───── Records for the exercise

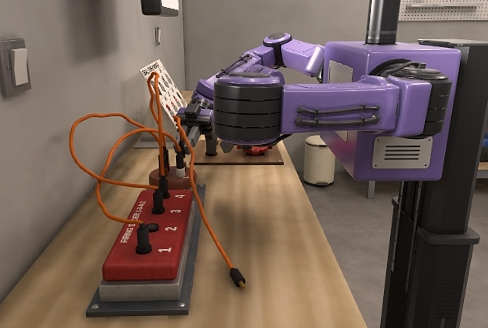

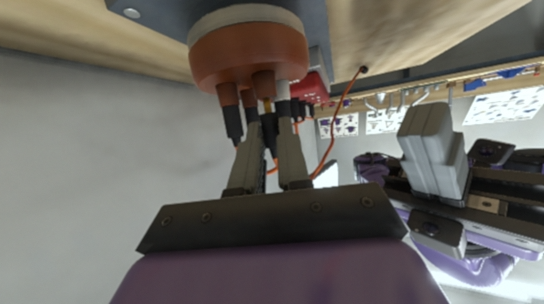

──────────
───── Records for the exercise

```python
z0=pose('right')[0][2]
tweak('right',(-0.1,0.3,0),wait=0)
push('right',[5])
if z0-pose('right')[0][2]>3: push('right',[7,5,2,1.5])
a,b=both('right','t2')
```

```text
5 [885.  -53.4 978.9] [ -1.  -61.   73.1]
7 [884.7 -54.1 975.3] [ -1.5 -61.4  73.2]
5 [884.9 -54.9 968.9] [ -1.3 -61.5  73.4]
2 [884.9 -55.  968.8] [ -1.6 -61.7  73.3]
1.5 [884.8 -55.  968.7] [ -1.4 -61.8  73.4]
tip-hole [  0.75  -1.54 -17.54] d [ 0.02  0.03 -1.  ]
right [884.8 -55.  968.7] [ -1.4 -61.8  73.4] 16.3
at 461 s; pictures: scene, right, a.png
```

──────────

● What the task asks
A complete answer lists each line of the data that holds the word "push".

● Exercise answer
push('right',[5])
if z0-pose('right')[0][2]>3: push('right',[7,5,2,1.5])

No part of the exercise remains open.